What is the sample's alkalinity if the phenolphthalein indicator does not turn the sample pink?

Phenolphthalein alkalinity determination by titration uses a phenolphthalein indicator that changes from pink to colourless at the endpoint. If the sample does not turn pink after adding the indicator, the sample does not have phenolphthalein alkalinity. The sample will not have any phenolphthalein alkalinity if its pH is less than 8.3.

What are the interferences for Total Alkalinity, Colorimetric Method, TNTplus 870, Method 10239?

Samples with an acid capacity above 8 mmol/L must be diluted with deionized (DI) water that contains no carbon dioxide (CO 2). One can remove CO 2 from deionized water by boiling. The absence of CO 2 in the water used for dilution can be checked by carrying out a blank measurement. If the samples have high buffering capacity, dilute with DI water. CO 2 in the DI water will interfere when diluting samples or standards for this colorimetric test. The CO 2 free water is not as critical in the titration vs. the colorimetric procedure. The colorimetric test is more sensitive to slight changes in CO 2 concentration due to the colorimetric detection method and small sample volume used.

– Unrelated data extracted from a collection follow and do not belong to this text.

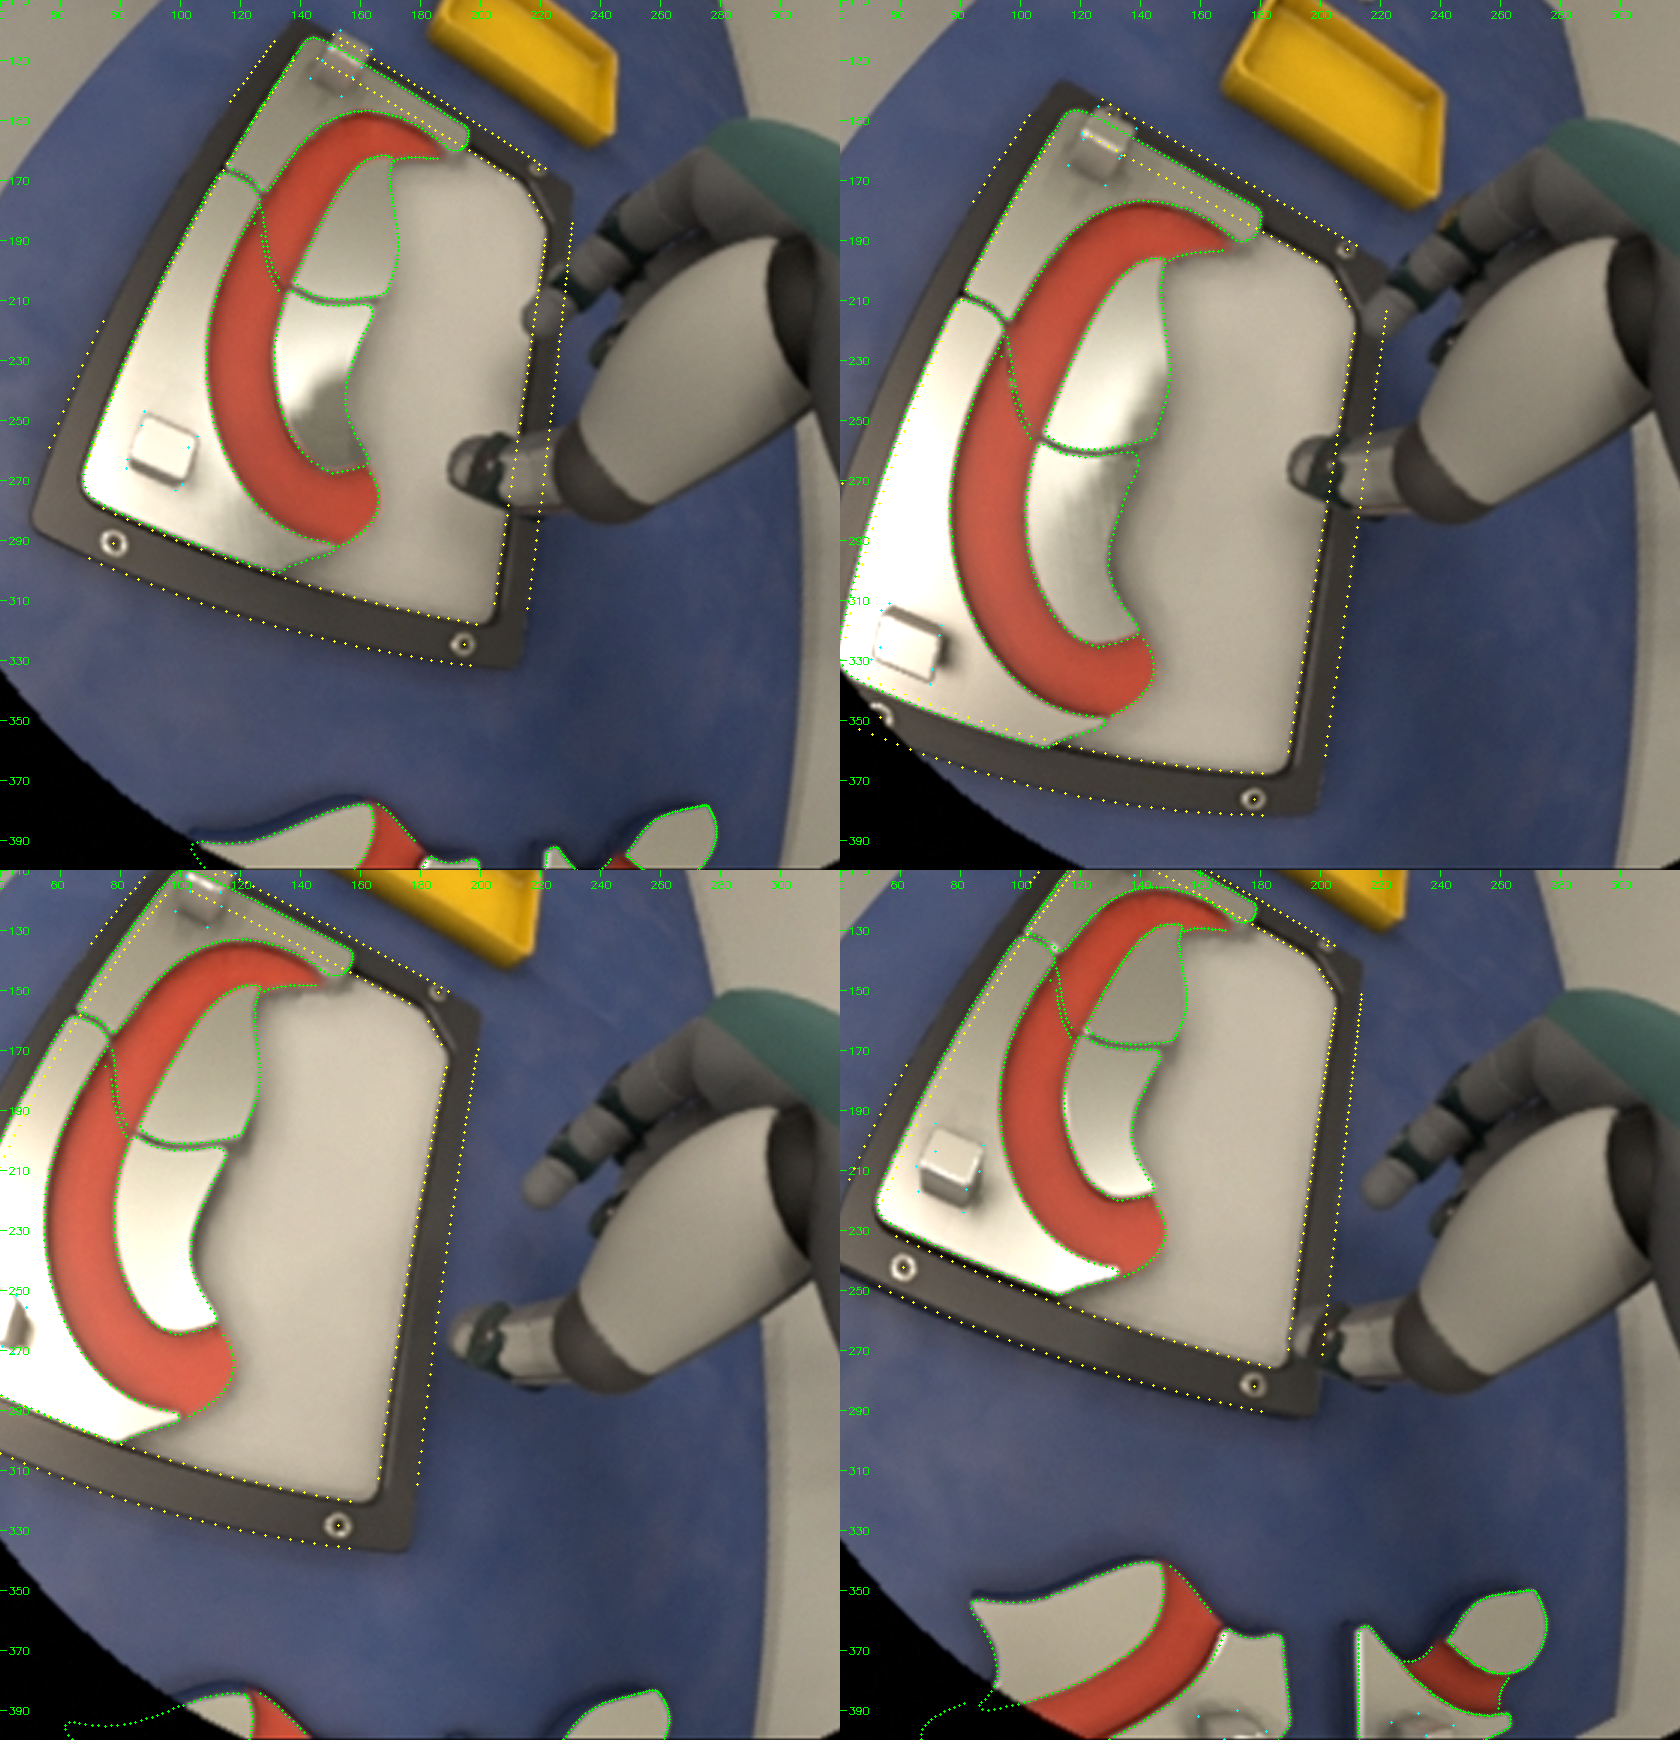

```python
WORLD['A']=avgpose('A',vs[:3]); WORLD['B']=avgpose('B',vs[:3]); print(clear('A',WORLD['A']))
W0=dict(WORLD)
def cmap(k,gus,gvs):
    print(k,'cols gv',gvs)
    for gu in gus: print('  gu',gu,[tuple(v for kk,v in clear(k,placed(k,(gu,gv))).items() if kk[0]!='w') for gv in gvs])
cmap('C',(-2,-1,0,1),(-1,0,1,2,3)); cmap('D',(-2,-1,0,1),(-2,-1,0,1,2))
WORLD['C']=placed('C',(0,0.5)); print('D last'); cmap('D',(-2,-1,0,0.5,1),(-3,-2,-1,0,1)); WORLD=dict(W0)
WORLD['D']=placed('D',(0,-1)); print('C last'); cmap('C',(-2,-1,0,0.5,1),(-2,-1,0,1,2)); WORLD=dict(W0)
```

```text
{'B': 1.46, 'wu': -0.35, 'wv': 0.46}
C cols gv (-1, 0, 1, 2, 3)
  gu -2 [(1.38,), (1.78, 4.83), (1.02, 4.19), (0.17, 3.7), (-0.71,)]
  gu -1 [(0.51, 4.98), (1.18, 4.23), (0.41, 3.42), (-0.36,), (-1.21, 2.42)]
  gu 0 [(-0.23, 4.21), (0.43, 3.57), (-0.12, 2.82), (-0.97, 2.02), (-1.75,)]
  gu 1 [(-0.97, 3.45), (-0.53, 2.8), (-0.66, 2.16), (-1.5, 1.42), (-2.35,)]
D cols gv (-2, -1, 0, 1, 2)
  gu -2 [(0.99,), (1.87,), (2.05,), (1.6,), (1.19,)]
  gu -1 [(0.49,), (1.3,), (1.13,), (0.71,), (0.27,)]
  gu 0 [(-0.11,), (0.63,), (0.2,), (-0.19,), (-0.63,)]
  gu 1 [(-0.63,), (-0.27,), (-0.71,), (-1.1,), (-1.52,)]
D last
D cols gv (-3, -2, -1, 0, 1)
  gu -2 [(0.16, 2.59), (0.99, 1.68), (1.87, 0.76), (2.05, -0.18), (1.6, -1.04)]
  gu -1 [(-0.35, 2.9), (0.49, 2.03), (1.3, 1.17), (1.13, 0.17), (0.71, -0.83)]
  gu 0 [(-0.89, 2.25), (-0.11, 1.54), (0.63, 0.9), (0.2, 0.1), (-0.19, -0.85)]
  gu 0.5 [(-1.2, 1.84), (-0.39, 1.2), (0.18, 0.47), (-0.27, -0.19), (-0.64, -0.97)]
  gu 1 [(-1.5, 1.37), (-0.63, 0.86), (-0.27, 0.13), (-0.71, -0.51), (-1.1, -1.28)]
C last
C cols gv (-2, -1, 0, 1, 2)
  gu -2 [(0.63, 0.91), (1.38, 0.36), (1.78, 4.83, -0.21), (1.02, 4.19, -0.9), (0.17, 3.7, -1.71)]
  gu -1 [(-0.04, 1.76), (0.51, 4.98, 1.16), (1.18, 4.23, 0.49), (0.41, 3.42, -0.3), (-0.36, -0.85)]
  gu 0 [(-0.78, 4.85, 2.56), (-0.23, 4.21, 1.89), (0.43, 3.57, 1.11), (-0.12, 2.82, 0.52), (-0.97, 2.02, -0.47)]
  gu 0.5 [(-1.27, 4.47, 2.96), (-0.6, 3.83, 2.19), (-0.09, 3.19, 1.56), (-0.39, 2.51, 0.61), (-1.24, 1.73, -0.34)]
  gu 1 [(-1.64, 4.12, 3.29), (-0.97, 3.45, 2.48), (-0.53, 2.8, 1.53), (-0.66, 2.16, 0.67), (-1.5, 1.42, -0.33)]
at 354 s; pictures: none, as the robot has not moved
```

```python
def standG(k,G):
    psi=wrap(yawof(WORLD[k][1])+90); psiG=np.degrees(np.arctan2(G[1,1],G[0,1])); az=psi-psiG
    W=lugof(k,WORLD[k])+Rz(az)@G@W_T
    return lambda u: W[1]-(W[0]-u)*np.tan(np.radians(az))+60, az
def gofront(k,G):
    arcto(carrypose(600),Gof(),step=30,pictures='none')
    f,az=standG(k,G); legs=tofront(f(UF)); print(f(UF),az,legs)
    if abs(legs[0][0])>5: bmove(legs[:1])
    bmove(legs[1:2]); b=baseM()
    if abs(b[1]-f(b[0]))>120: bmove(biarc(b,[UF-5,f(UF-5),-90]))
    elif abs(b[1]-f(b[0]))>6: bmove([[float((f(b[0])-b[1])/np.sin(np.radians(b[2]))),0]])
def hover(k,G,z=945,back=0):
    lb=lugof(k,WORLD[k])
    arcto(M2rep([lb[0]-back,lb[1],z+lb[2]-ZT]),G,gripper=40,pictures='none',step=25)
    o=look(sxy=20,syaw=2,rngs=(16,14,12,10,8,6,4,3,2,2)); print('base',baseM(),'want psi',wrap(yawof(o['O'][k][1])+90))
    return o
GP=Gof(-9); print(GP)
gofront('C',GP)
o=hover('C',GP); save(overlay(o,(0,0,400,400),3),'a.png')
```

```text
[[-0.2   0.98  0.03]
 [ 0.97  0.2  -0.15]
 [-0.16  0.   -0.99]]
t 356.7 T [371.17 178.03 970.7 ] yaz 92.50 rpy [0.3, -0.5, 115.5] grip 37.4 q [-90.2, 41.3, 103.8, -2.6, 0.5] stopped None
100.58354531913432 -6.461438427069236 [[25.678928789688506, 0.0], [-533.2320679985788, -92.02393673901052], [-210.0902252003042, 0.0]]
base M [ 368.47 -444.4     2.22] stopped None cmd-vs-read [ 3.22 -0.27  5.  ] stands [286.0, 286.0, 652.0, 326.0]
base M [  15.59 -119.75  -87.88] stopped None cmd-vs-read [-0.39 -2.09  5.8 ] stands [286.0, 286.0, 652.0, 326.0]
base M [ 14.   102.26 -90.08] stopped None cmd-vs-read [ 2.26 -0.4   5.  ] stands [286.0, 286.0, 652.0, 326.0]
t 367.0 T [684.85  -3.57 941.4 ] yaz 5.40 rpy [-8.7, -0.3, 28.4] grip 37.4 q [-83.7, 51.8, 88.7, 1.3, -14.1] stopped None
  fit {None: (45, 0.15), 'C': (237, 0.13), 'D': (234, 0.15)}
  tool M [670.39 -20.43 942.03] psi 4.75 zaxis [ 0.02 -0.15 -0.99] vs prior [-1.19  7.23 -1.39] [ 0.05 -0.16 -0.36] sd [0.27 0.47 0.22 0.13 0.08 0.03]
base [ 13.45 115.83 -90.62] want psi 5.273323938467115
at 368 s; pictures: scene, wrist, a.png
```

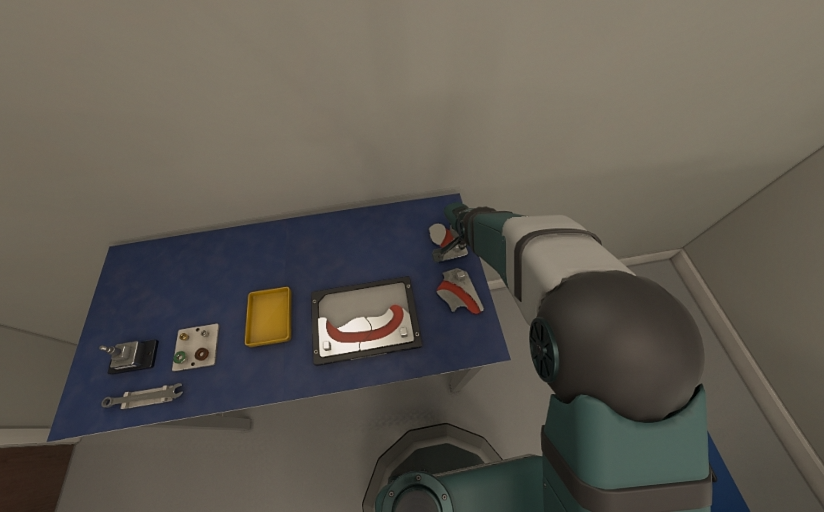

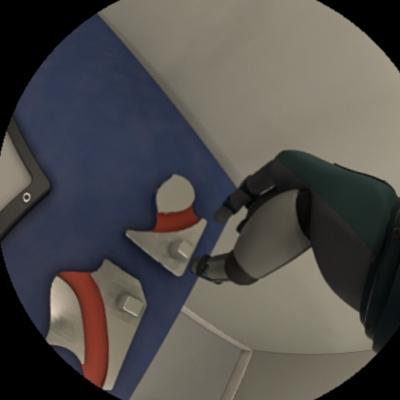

What are some common interferences in the alkalinity titration methods?

Some common interferences in alkalinity titration methods include:

  • Chlorine – Chlorine at levels above 3.5 mg/L can cause a yellow-brown colour when the Bromcresol Green-Methyl Red Powder Pillow is added. To remove the interference, pretreat the sample by adding 1 drop of Sodium Thiosulfate Standard Solution, 0.1 N per 100 mL sample, before adding any other reagents.
  • Colour or turbidity – Colour or turbidity can make it difficult to see the colour change at the endpoint. Do not filter or dilute samples with colour or turbidity. Use a pH meter and titrate the samples to the specified endpoints:

    Sample composition Phenolphthalein alkalinity  Total alkalinity 
    Alkalinity approximately 30 mg/L pH 8.3 pH 4.9
    Alkalinity approximately 150 mg/L pH 8.3 pH 4.6
    Alkalinity approximately 500 mg/L pH 8.3 pH 4.3
    Contains silicates or phosphates pH 8.3 pH 4.5
    Industrial wastes or complex systems pH 8.3 pH 4.5
    Routine or automated analysis  pH 8.3 pH 4.5
  • Soaps, oily matter, suspended solids and precipitates – Oils or solids can collect on the pH probe and cause a slow response. Clean the probe immediately after use.